Wu LT; Schlenger WE; Galvin DM. Concurrent use of methamphetamine, MDMA, LSD, ketamine, GHB, and flunitrazepam among American youths. Drug and Alcohol Dependence 84(1): 102-113, 2006. (101 refs.)

Background: The magnitude and the characteristics of the use of methamphetamine, MDMA (Ecstasy), LSD (d-lysergic acid diethylamide), ketamine, GHB (gamma-hydroxybutyrate), and flunitrazepam (Rohypnol) were examined in a probability sample of the U.S. civilian population that included multiethnic urban, suburban, and rural youths aged 16-23 (N = 19,084). Methods: Data were drawn from the National Survey on Drug Use and Health (NSDUH). Logistic regression analyses were conducted to identify the characteristics associated with the use of each of these drugs and of multiple drugs. Results: Approximately 20% of youths aged 16-23 reported having ever used one or more of these drugs. Less than 1% of club drug users used club drugs only, and 82% of them had ever used three or more drug classes. Females were more likely than males to report using multiple club drugs. Recent users of methamphetamine were most likely to be females and adolescents aged 16 or 17. Recent users of MDMA tended to be young adults aged 18-21 and residents of metropolitan areas. Most recent users of LSD were adolescents aged 16-19 and those in low-income families. Ketamine users were primarily employed youths.
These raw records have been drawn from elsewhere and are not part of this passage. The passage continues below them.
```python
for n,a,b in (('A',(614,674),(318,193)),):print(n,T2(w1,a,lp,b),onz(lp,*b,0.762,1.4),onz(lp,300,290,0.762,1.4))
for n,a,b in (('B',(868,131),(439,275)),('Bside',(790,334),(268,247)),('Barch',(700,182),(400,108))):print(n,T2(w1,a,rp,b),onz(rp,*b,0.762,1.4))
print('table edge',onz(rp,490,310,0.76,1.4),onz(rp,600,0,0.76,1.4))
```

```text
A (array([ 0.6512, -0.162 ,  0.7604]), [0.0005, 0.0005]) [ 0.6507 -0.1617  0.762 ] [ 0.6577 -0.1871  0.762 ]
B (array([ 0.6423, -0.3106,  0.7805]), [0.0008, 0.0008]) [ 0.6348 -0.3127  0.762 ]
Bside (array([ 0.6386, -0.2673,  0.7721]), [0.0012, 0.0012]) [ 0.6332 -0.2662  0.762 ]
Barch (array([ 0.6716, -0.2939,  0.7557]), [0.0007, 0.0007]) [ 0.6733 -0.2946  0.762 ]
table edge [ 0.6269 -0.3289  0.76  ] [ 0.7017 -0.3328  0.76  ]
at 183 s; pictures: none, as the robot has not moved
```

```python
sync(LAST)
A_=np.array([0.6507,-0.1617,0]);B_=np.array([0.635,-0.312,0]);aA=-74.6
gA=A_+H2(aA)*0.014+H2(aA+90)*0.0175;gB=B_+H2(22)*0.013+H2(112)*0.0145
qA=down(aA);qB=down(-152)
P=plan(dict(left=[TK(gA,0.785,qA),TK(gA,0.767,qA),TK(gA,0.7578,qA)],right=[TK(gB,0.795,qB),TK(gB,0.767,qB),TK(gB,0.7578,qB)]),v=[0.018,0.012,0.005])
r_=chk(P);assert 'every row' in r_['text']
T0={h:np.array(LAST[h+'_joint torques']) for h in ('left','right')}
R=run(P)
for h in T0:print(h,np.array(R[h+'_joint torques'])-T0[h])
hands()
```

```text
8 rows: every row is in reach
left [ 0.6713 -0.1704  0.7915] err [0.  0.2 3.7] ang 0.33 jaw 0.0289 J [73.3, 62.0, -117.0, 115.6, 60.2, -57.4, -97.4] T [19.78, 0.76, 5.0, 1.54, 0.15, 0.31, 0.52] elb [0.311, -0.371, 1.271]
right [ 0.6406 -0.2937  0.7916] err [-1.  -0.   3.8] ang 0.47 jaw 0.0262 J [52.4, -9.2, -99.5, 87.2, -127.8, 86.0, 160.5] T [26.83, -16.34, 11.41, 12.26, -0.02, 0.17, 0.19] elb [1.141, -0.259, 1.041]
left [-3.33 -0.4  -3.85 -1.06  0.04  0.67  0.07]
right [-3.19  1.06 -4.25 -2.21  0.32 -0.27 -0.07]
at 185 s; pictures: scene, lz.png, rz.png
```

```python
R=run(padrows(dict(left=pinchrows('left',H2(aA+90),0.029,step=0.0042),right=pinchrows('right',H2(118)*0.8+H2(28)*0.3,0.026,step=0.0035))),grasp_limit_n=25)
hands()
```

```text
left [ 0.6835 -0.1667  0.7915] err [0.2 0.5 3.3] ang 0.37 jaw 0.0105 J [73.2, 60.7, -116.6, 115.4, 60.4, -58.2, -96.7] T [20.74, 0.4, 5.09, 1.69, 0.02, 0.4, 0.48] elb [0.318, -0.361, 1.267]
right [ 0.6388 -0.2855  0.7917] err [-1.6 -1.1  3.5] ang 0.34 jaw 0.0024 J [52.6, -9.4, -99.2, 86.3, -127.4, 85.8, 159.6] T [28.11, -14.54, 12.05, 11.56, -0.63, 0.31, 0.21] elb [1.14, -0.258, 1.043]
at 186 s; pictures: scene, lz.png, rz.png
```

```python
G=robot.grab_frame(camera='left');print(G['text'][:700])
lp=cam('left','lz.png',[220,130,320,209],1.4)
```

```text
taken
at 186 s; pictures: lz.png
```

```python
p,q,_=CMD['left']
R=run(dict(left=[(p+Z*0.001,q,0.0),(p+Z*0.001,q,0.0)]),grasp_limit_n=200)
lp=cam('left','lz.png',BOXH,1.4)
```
Staying in school and getting married were associated with decreased odds of club drug use. Club drug use was highly associated with the presence of criminal behaviors and recent alcohol abuse or dependence. Conclusions: Adolescents are more likely than young adults to use multiple drugs. The clustering of multidrug use and alcohol use disorder is a cause of concern.

Zack M; Poulos CX; Woodford TM. Diazepam dose: Dependently increases or decreases implicit priming of alcohol associations in problem drinkers. Alcohol and Alcoholism 41(6): 604-610, 2006. (28 refs.)

Aims: Words denoting negative affect (NEG) have been found to prime alcohol-related words (ALC) on semantic priming tasks, and this effect is tied to severity of addiction. Previous research suggested that high doses of benzodiazepines may dampen NEG-ALC priming. The present study tested this possibility and the role of motivation for alcohol in this process. Methods: A placebo-controlled, double blind, between-within, counterbalanced design was employed. Two groups of male problem drinkers (n = 6/group) received a high (15-mg) or low (5-mg) dose of diazepam versus placebo on two identical test sessions. A lexical decision task assessed priming. Results: Under placebo, significant NEG -> ALC priming emerged in each group. High-dose diazepam selectively reversed this effect, while low-dose selectively enhanced it. Correlations between NEG -> ALC priming and desire for alcohol provided further support that semantic priming of ALC concepts reflects a motivational process. The bi-directional effects found here parallel the effects of high- versus low-dose benzodiazepines on alcohol self-administration in animals. Conclusions: High-dose diazepam reduces prime-induced activation of ALC concepts in problem drinkers. Low-dose diazepam facilitates this process, and cross-priming of motivation for alcohol appears to explain this effect. Neurochemical modulation of the alcohol memory network may contribute to the motivational effects of benzodiazepines in problem drinkers.